Ele se refere ao episódio que envolveu a apreensão de um veículo registrado no nome da esposa de Gerson Claro, diretor-presidente do Detran-MS, na última semana. O carro se envolveu em um acidente e tinha mais de R$ 3 mil em débitos, que foram pagos depois do flagra, segundo Claro.

Segundo os despachantes, o contribuinte chegar a gastar R$ 490 para transferir um veículo. Neste total já está inserido o valor da vistoria, oficialmente 'válida por até 30 dias'. No entanto, se dentro deste prazo o mesmo carro recém-vistoriado for revendido, será necessário passar de novo pelo serviço e claro, pagar. Em caso de perda do CRLV (Certificado de Registro e Licenciamento do Veículo), o contribuinte terá de desembolsar algo em torno de R$ 300, com inspeção entre outros custos, conforme os despachantes.

Marcelo Anderson Miranda, presidente do Sindvel-MS (Sindicato dos Revendedores de Veículos Automotores de Campo Grande), também questiona os gastos. “Tinha que ser uma cobrança irrisória, hoje tudo o que você for fazer no Detran-MS é cobrado. Existe custo para você transferir e agora essa para licenciar carro com mais de cinco anos de uso. Não sou contra, mas essa vistoria deveria custar algo em torno de R$ 30”, diz.

Os empresários e autônomos que trabalham com a venda de veículos usados também reclamam. Muitas vezes precisam fazer o procedimento conhecido como 'dupla transferência', quando a titularidade de um automóvel, por exemplo, passa para o nome de uma pessoa e daquela já é transferida para um comprador final.

 

Joaquim Nantes trabalha no ramo há 20 anos e diz que muita gente chega a deixar a compra do carro para outro momento por causa do valor da transferência.

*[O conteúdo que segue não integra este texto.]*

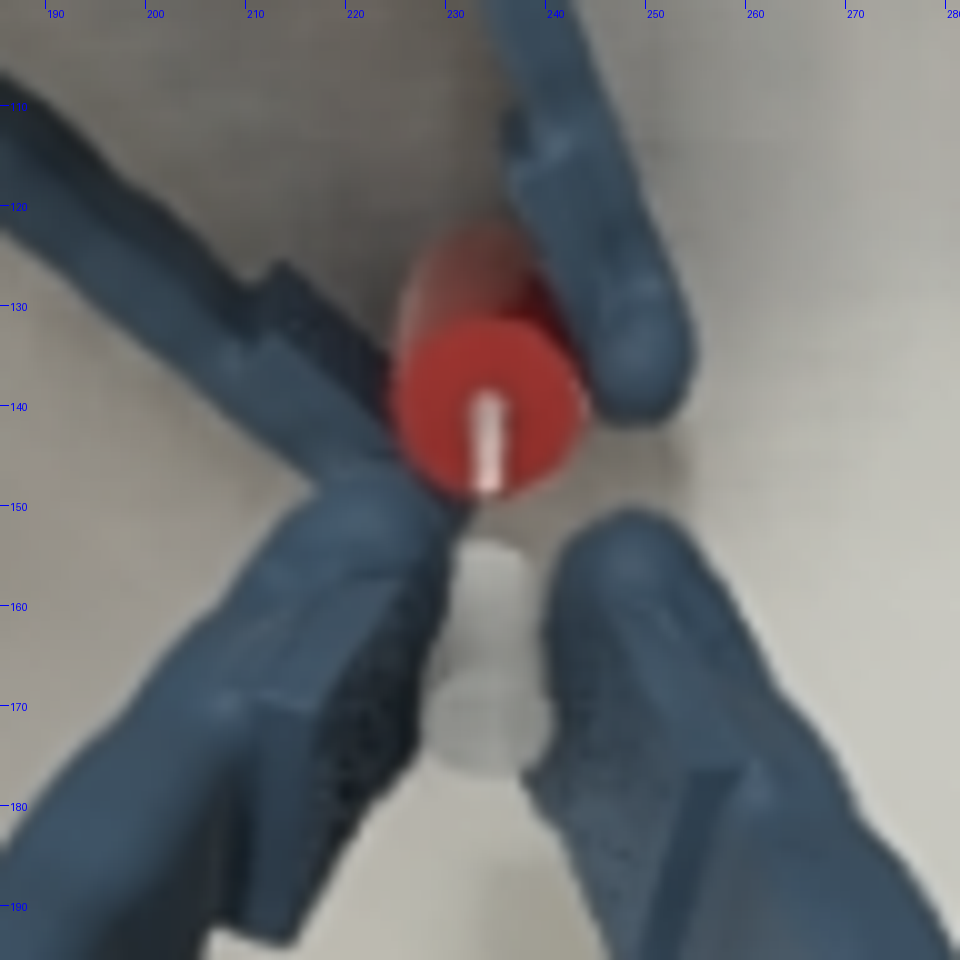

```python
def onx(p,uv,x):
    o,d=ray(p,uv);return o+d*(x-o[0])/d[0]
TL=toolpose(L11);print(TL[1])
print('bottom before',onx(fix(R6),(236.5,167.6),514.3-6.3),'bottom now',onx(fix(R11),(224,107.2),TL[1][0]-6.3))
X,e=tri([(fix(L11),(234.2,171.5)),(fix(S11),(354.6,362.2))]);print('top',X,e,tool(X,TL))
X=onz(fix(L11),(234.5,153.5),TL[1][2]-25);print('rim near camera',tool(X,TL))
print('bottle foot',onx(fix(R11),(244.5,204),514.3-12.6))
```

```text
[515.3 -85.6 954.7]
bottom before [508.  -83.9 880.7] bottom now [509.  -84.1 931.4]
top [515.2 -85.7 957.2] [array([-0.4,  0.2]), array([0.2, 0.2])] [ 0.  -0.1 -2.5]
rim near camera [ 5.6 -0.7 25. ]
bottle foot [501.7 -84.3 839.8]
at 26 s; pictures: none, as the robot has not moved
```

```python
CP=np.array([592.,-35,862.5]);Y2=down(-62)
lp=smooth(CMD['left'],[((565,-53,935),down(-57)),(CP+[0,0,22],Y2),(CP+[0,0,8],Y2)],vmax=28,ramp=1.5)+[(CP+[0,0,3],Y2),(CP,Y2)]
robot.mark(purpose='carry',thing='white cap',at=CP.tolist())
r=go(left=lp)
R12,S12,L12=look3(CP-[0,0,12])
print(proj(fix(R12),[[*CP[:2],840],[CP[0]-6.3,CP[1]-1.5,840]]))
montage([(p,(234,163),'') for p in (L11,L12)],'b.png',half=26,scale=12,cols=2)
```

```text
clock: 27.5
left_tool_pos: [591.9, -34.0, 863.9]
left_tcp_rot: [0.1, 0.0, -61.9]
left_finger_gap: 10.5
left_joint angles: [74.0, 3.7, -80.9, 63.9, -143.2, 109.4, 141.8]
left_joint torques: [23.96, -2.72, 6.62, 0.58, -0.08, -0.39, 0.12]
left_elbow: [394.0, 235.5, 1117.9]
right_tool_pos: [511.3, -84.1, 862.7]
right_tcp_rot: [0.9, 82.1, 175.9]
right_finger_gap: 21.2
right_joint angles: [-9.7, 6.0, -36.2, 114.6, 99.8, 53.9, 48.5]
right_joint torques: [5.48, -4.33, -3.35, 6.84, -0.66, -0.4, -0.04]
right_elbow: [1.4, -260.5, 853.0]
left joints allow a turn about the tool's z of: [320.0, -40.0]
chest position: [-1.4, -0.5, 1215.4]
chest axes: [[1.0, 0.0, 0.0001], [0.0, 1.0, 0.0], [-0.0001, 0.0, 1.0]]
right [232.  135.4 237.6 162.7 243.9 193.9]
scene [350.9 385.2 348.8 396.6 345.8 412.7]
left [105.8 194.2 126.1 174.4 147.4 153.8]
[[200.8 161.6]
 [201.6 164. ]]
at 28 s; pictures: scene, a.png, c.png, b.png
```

“Estamos em uma fase difícil e muita gente não tem o dinheiro para fazer a transferência do carro. O licenciamento é a mesma coisa, muita gente deixa de licenciar por causa dessa cobrança abusiva”, comenta.

Herança Puccinelli

Ele se refere ao decreto deixado pelo ex-governador André Puccinelli (PMDB) no final do mandato, obrigando todos os carros com mais de 5 anos de uso a passarem por vistoria anual, com custo extra de até R$ 120,35 na documentação. O governador Reinaldo Azambuja (PSDB) resistiu ao apelo dos deputados para cancelar a cobrança.

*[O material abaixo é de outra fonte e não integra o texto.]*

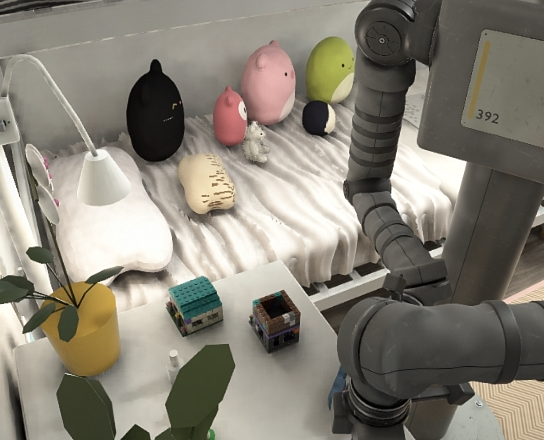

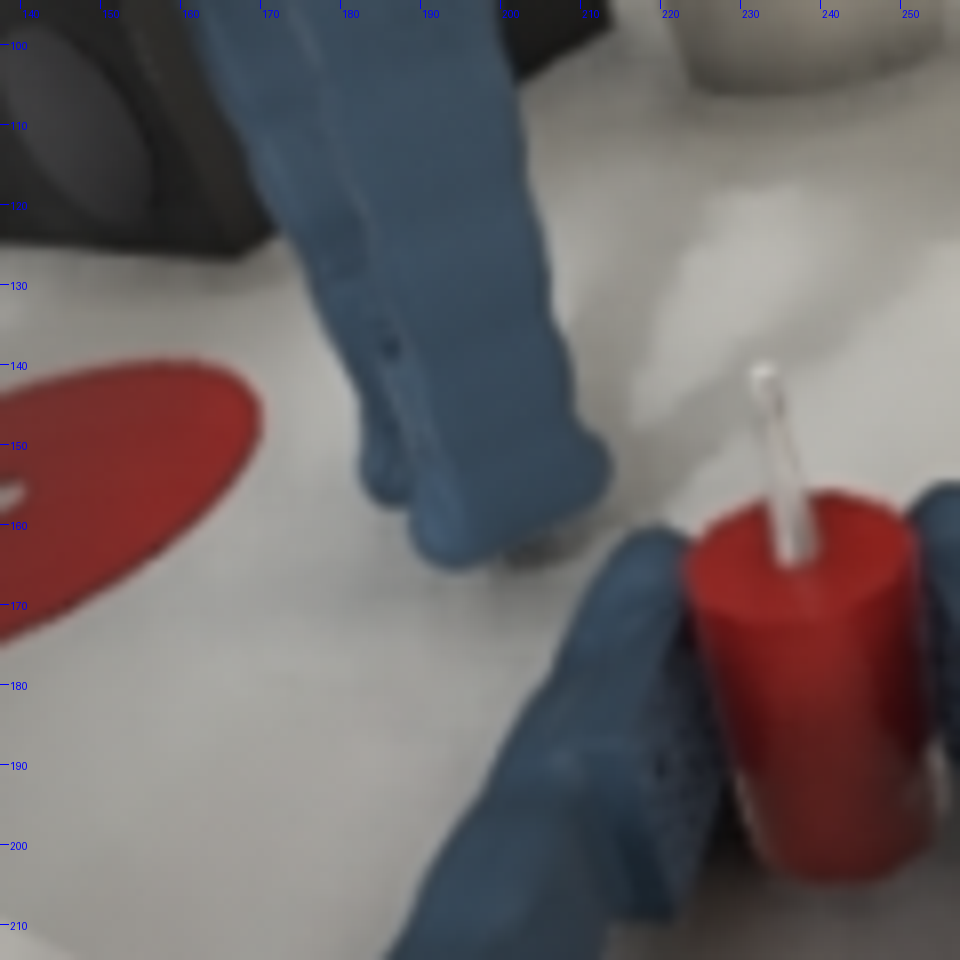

Esta vistoria, no entanto, custa R$ 103,45 se feito pelo Detran-MS e sobe até para R$ 120 nas credenciadas. O intuito da vistoria obrigatória para carros com mais de cinco anos de uso, na teoria, seria para tirar carros em más condições de tráfego das ruas. Apesar de ainda não ter tido mudanças evidentes, Reinaldo Azambuja (PSDB), atual governador do Estado, chegou a admitir durante agendas públicas, que a cobrança poderia ser revista, mas recuou, pressionando os deputados para não derrubarem o decreto de Puccinelli.

'Vista grossa'

O trabalho desempenhado pelas vistoriadoras credenciadas ao Detran-MS (Departamento Estadual de Trânsito) tem sido questionado em Campo Grande. O Jornal Midiamax fez teste com o auxílio de um mecânico e levou o mesmo veículo, com alterações propositais no sistema de freio e suspensão, foi liberado pelas empresas sem elas ao menos notarem os 'defeitos' provocados.

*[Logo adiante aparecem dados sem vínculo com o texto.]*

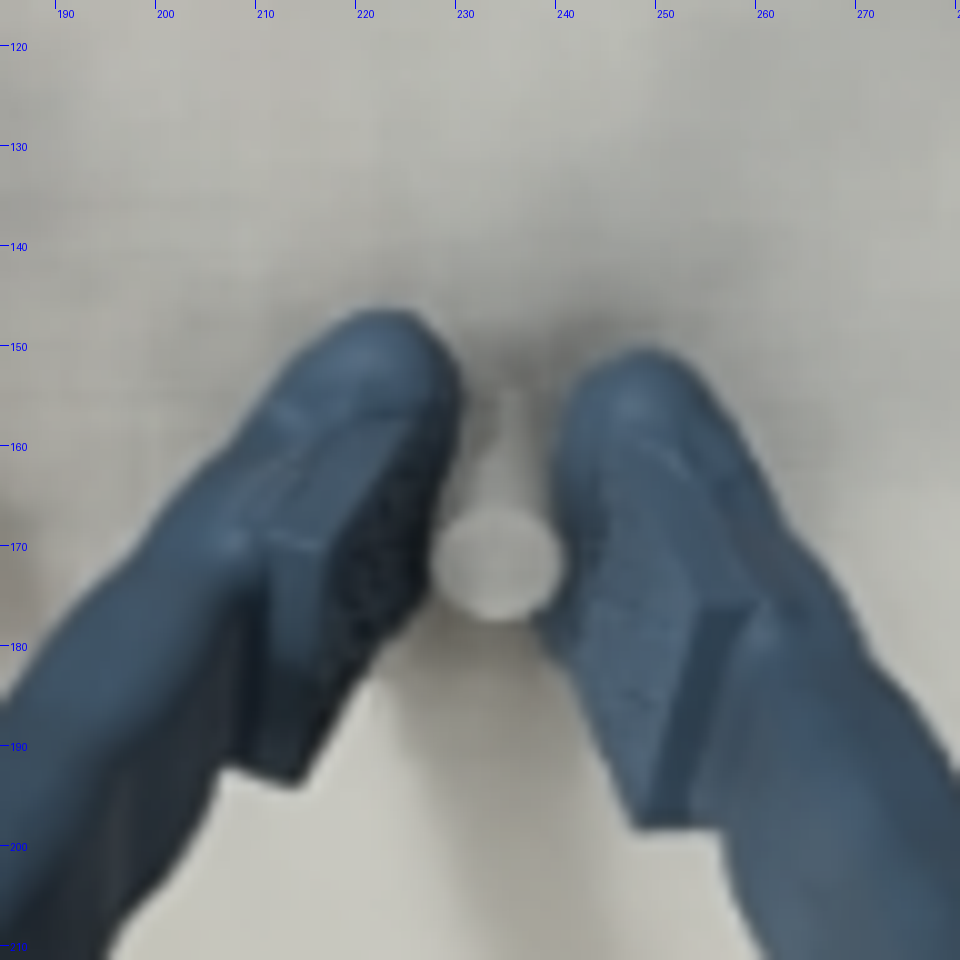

O teste derruba o argumento do diretor-presidente do Detran-MS, de que a vistoria anual serviria para 'diminuir acidentes' tirando das ruas carros sem condições de circulação com segurança. A reportagem pediu ao órgão dados sobre qual a idade média dos veículos envolvidos em acidentes de trânsito em MS, mas até o momento não obteve retorno.